Griffith's writing is always clear and capable of some very good lines (In the interims between dinners, time seemed to physically beat upon him. (p. 246)), but it's in battle that it gets great. Firing off multiple match ups at once allows Griffith to flip between them fast enough to keep the tension sky high up for chapters on end. More impressive still is how, in a novel with numerous teams and even more numerous players, Griffith keeps it all from blending together into gunfighter stew. No matter how many fights are going on at the moment, and no matter how many different tactics are about to succeed or blow up with explosive glory, it's always perfectly clear where each team member is and what their goals are. Furthermore, those set pieces I was just talking about aren't just window dressing. Players successfully and not so successfully make use of every part of their environment, giving us scenes like deafening gunfire mingling with still louder music in a dance club and traffic jam-trapped motorists being tricked into becoming distractions by the players.
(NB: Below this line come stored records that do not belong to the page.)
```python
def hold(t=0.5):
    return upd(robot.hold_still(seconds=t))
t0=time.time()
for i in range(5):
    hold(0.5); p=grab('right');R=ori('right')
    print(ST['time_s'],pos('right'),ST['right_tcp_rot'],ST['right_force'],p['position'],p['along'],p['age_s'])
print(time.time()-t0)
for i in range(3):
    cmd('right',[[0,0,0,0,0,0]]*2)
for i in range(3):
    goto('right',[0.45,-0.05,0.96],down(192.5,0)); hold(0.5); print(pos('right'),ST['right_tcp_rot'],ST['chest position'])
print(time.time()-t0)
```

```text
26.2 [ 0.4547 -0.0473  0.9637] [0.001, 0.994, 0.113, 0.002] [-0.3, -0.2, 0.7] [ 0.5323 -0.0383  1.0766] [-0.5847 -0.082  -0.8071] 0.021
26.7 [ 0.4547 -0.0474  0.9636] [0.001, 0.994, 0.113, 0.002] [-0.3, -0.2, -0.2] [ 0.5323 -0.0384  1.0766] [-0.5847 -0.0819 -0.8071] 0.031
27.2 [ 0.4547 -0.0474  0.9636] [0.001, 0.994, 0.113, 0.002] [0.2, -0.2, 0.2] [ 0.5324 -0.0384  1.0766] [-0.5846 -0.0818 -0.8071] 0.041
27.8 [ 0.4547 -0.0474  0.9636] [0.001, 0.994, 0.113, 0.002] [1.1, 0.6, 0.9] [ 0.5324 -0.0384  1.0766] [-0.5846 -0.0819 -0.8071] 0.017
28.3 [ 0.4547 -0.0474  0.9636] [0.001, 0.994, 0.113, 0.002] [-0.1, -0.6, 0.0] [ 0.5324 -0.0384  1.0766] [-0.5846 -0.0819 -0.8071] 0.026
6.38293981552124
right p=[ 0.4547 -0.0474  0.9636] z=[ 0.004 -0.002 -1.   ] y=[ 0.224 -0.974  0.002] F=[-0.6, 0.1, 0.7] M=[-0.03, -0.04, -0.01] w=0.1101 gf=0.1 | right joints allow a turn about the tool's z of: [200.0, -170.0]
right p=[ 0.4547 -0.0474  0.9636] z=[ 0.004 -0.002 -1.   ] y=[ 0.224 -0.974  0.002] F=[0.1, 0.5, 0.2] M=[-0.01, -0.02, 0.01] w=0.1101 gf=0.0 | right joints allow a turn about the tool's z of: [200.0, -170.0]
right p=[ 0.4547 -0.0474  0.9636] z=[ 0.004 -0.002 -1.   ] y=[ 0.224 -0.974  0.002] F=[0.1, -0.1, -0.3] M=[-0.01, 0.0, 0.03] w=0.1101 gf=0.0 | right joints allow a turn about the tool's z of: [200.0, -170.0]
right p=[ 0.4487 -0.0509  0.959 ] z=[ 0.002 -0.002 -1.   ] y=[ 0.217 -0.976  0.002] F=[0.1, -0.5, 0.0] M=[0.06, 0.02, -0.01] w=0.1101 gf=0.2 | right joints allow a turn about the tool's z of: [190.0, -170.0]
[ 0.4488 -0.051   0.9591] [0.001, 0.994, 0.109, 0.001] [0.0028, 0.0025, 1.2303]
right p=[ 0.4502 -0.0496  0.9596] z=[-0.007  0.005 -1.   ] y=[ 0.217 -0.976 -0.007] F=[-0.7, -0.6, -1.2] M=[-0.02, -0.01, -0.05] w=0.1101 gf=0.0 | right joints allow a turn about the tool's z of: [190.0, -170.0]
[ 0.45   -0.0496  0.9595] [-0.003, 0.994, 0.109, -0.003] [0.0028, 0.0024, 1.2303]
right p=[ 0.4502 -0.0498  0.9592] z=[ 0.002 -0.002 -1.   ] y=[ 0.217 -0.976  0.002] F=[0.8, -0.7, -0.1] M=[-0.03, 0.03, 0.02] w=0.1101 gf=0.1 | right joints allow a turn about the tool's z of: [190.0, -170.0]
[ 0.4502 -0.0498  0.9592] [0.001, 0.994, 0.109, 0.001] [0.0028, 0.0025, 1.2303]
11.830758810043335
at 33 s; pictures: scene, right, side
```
Like I said before, I have no idea how even one of these messes could ever be hushed up, but their creation's a joy to witness.

Blue Fall is dedicated to anybody who's "been known to open up a book simply to escape," and what a nice escape it is. While elements of Griffith's world building don't seem wholly plausible, and while the pacing of the exposition can be clumsy, Blue Fall is still a powerful read, one propelled forward by the strength of the combat at its center. Despite my issues and reservations, I will be reading the next volume in the Tournament series.